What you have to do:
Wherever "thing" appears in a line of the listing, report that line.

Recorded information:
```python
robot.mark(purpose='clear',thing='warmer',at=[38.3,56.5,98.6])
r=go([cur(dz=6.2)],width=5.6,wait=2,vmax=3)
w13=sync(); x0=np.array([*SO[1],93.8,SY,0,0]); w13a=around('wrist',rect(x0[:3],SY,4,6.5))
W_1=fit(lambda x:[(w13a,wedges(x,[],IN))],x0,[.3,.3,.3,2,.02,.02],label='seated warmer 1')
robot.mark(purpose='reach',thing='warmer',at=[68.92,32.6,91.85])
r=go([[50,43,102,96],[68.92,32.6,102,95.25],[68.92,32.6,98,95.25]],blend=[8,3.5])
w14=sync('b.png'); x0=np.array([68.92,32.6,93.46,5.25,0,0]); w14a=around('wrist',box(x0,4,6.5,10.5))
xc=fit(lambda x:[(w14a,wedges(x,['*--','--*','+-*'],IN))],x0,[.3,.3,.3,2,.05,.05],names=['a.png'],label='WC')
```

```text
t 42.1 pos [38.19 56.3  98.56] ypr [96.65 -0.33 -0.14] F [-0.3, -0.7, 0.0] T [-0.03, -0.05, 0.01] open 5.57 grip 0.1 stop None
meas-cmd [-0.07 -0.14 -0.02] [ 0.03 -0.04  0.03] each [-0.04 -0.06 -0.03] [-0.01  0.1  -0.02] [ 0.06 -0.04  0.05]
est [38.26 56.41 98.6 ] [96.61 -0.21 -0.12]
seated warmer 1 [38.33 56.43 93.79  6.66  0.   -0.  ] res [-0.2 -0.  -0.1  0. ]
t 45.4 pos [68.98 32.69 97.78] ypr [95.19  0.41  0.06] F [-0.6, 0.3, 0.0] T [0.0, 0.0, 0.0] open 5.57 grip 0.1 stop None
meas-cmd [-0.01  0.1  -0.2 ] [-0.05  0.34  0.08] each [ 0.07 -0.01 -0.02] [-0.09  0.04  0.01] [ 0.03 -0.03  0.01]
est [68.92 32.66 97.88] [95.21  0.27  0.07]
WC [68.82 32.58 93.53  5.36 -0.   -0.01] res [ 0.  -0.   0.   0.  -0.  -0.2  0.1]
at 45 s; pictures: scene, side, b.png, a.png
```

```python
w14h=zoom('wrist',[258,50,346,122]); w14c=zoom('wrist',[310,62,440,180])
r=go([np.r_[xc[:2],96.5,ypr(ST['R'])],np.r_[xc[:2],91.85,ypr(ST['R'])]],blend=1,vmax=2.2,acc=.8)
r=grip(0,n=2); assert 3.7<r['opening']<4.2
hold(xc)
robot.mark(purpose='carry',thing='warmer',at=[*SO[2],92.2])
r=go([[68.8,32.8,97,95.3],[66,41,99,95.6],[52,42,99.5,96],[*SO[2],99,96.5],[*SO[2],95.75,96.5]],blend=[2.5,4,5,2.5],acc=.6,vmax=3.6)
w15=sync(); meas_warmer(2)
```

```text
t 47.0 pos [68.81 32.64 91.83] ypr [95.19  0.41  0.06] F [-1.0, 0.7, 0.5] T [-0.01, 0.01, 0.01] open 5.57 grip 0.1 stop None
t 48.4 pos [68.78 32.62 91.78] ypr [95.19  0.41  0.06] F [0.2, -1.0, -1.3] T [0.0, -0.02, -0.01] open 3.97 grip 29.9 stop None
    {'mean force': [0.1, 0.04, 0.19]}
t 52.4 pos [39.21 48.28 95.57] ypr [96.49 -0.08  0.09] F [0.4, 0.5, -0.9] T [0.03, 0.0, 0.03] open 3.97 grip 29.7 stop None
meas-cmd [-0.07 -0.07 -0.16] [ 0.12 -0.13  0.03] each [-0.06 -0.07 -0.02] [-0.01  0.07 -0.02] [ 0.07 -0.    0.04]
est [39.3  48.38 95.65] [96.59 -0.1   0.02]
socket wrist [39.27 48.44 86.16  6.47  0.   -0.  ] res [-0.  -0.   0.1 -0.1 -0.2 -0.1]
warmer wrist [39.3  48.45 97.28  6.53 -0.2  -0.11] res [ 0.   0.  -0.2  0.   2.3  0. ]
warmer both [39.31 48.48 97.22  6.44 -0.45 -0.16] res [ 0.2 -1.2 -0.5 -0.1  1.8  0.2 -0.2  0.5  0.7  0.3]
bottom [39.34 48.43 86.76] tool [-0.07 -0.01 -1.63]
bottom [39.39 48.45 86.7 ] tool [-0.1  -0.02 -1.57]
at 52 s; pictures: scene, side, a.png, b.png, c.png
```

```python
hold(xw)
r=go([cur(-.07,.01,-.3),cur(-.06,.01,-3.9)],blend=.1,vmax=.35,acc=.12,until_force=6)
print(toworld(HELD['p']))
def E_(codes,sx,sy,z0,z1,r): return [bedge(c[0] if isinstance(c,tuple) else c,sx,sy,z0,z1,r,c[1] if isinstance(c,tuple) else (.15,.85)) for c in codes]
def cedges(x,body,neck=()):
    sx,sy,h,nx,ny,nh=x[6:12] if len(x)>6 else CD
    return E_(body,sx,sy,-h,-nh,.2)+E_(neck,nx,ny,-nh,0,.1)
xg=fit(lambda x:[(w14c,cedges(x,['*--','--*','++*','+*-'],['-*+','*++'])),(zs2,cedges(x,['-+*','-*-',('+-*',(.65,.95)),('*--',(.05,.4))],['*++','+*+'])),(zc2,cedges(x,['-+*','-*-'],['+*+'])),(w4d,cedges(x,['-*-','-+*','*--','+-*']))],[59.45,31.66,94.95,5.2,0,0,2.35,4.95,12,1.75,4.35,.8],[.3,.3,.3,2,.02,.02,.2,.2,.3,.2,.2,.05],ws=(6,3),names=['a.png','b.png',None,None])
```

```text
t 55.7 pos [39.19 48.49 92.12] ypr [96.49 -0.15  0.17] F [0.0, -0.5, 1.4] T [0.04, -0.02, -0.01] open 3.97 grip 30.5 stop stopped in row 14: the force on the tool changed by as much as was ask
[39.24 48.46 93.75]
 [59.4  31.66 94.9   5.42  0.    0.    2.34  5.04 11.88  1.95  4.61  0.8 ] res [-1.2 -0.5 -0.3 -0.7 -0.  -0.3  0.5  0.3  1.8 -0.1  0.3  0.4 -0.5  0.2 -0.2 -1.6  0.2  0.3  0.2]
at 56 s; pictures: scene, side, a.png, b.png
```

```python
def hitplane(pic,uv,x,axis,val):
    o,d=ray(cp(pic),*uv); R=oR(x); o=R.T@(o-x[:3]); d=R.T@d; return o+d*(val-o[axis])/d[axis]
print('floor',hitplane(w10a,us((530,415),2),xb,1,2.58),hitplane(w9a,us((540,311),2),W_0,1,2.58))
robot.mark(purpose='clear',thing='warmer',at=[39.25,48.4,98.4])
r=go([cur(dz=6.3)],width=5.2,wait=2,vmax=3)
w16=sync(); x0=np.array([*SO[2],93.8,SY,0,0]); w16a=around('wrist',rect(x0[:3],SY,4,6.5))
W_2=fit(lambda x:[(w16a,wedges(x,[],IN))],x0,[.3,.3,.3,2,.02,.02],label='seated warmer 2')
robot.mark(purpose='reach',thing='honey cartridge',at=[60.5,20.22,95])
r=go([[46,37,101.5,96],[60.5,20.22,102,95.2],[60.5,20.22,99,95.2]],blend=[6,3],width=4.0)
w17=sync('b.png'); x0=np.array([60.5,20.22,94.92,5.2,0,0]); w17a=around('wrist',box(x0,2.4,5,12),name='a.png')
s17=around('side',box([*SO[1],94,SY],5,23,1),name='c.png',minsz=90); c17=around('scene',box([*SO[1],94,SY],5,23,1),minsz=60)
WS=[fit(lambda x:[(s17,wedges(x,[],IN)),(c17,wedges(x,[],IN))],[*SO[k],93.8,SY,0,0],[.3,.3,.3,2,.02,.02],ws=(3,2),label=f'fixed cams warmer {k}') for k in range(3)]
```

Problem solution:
robot.mark(purpose='clear',thing='warmer',at=[38.3,56.5,98.6])
robot.mark(purpose='reach',thing='warmer',at=[68.92,32.6,91.85])
robot.mark(purpose='carry',thing='warmer',at=[*SO[2],92.2])
robot.mark(purpose='clear',thing='warmer',at=[39.25,48.4,98.4])
robot.mark(purpose='reach',thing='honey cartridge',at=[60.5,20.22,95])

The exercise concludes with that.